Abstract
Sandstone acid systems, which are composed of HCl and HF, are commonly used to remove the formation damage in sandstone reservoirs. However, to perform any treatment using these acid systems, a preflush and/or a postflush of HCl plain acid must be injected to eliminate CaF2 precipitation and secondary precipitation. In this study, a new sandstone acid formulation was developed that can be used as a one-step sandstone acid system (OSSA). This system eliminates the requirement of preflush and postflush HCl acid stages, reduces the treatment complexity, reduces the HCl requirements, and reduces the overall treatment/rig time.
A coreflood study was conducted using different sandstone cores at 180°F. In additional to quartz, the tested cores had varying amounts of clay mineral, feldspar, and carbonate. Consequently, they can be used to judge the performance of the new OSSA system.
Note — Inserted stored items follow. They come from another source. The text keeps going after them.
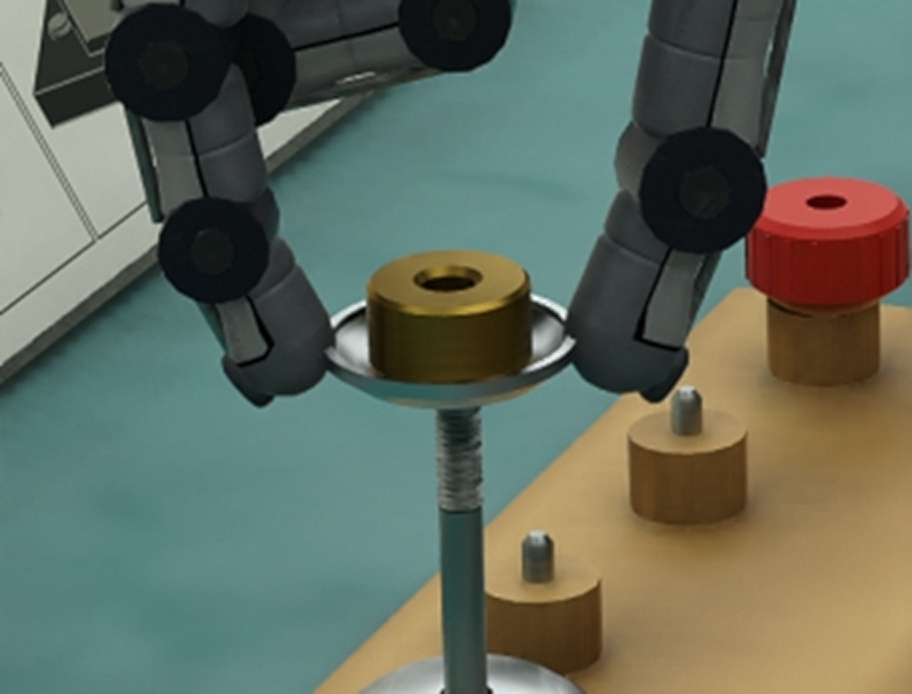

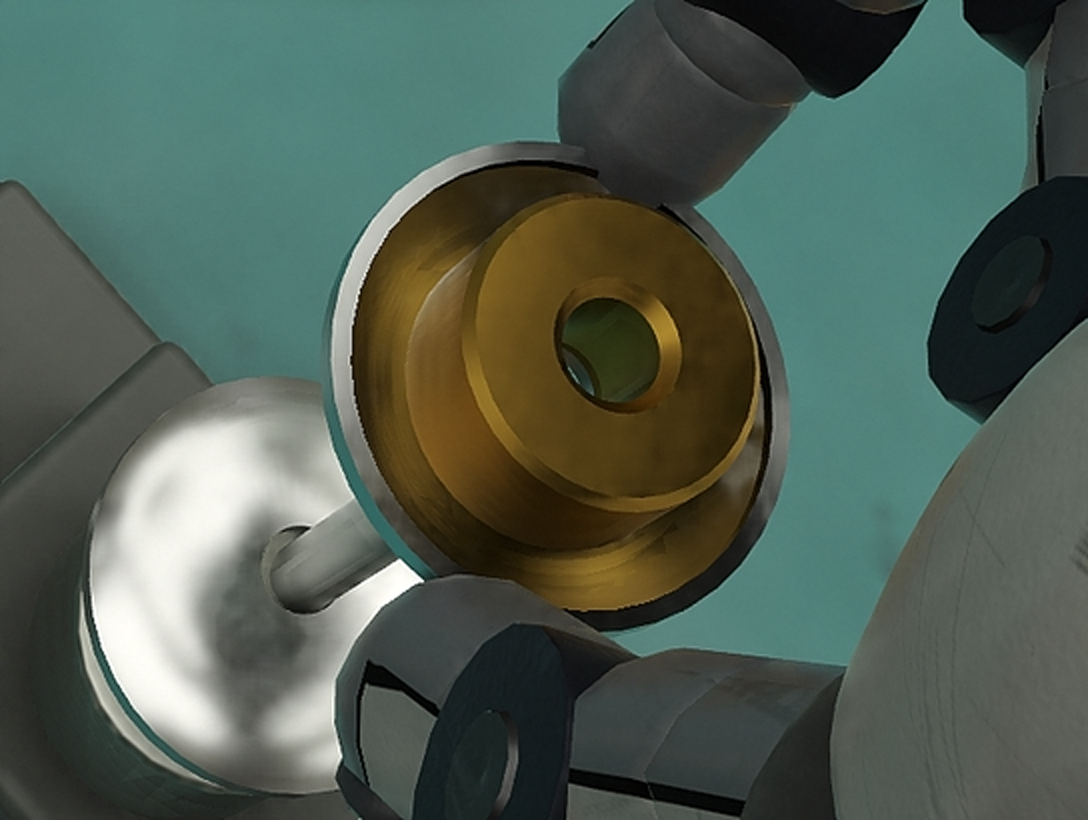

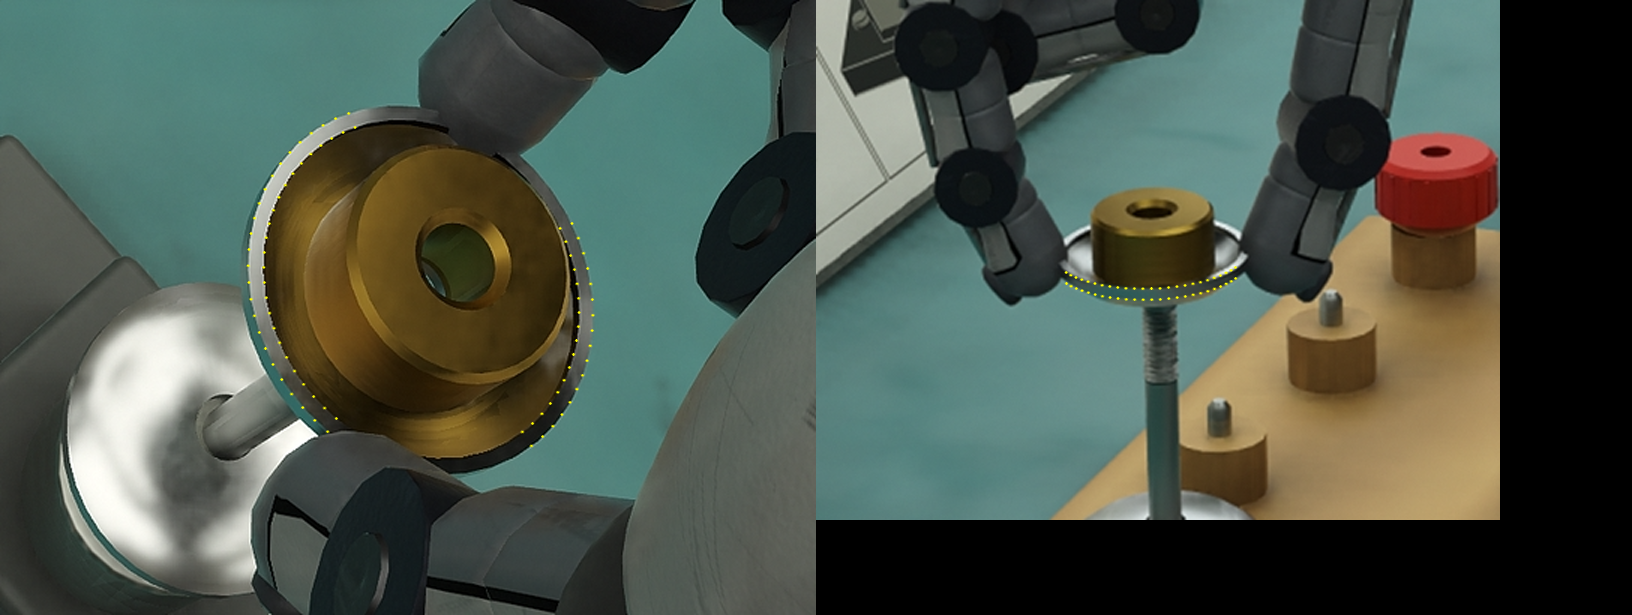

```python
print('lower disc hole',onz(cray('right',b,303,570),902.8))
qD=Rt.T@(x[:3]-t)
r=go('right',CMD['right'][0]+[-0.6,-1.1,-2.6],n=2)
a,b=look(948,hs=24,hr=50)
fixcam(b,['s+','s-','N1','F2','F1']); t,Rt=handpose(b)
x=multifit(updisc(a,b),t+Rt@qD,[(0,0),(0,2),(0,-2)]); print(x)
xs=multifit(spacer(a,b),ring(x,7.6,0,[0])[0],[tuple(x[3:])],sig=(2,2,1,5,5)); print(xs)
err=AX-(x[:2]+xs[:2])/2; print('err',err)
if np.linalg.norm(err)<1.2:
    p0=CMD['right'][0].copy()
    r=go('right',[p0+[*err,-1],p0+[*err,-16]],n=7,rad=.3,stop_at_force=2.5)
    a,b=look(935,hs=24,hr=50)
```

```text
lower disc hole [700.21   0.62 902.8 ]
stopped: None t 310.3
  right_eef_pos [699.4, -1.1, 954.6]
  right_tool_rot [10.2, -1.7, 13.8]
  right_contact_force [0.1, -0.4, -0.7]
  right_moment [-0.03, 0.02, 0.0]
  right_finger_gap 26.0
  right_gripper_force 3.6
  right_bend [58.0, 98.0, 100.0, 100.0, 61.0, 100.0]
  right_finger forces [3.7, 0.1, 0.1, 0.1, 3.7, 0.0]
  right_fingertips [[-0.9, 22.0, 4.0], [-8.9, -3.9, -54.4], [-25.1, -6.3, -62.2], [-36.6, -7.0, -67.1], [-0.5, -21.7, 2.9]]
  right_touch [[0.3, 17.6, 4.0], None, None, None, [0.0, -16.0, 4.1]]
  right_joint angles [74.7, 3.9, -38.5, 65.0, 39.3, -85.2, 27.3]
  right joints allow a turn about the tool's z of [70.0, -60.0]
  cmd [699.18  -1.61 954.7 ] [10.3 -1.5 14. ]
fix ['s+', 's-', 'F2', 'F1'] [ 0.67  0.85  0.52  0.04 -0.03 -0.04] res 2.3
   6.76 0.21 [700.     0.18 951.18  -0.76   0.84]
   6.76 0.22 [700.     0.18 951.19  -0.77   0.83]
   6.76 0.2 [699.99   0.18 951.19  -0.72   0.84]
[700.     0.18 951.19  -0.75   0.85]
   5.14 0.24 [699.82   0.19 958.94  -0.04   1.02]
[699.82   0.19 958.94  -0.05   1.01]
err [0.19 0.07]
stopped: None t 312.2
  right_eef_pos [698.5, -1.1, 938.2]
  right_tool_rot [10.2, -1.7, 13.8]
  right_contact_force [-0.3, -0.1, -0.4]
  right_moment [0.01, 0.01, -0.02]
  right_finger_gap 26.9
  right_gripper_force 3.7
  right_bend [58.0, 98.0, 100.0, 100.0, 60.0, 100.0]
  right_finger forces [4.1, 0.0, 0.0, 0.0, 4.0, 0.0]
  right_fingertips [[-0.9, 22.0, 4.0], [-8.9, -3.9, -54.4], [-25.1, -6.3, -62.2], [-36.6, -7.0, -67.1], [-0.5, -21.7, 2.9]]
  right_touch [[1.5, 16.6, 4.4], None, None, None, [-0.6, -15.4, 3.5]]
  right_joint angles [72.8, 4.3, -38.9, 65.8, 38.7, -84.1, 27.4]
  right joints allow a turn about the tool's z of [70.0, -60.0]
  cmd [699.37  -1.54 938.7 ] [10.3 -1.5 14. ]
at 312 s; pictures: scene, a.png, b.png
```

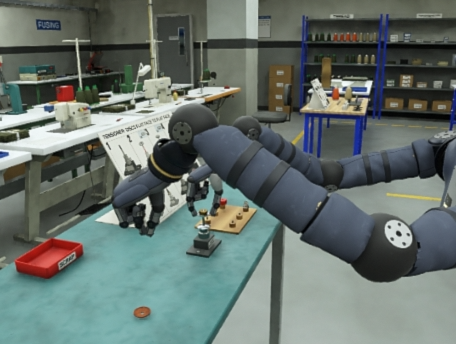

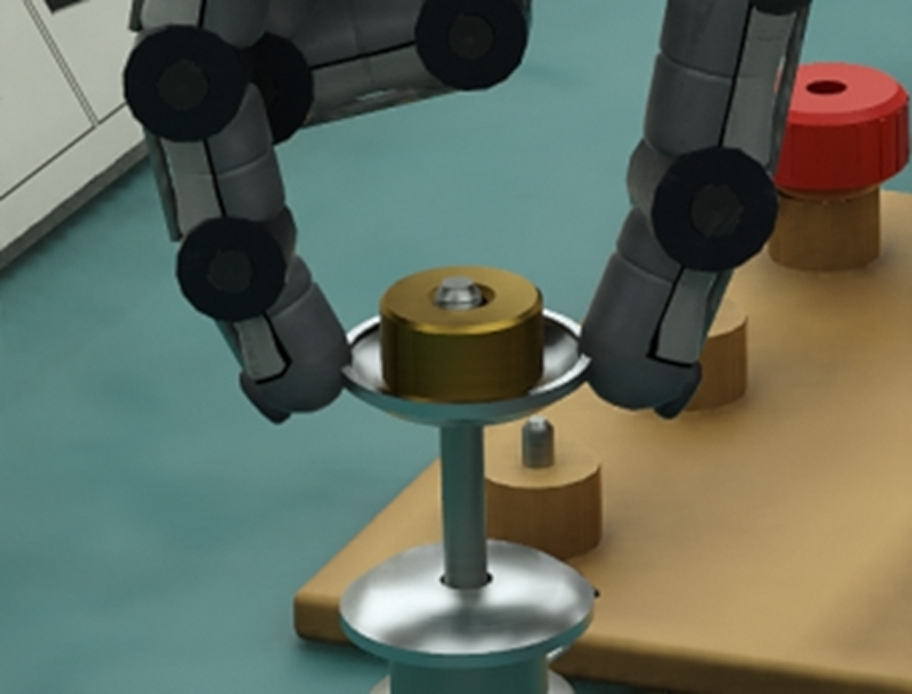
Based on the experimental results, regular sandstone acid must be used with a preflush stage of HCl acid to maximize its performance and eliminate CaF2/MgF2 precipitation. The needs of the postflush stage must be confirmed as it can cause damage for sandstone that has HCl sensitive clay mineral. All selected one-step sandstone acid formulations (Acids A, B, C, and D) were able to successfully treat Bandera sandstone cores. For Bandera sandstone cores, increasing HCl/HF ratio increased the permeability enhancement and reduced the injected acid volume. Using the same acid volume and composition, a higher permeability enhancement was observed for the core that had less clay and carbonate content. Based on HCl:HF ratio and sandstone composition, a minimum acid volume is required to achieve a permeability enhancement. For the Bandera sandstone formation, only 8 PV of the OSSA system was required to achieve 26% permeability enhancement. However, for a Berea sandstone core that had less clay mineral, 4PV of OSSA system increased the permeability by 86%. The feldspar amount in the composition of sandstone can significantly impact the permeability enhancement of Acid C, while kaolinite amount has nearly no effect. A corrosion test was conducted at 180°F for 6 hr using a two pipe grades (Cr-13 and N-80). Two types of corrosion inhibitor were evaluated at different concentrations. All tested formulas had a very low corrosion rate (less than 0.03 lb/ft2). For both corrosion inhibitor types, corrosion rate was increased by reducing the HCl/HF ratio and/or inhibitor concentration.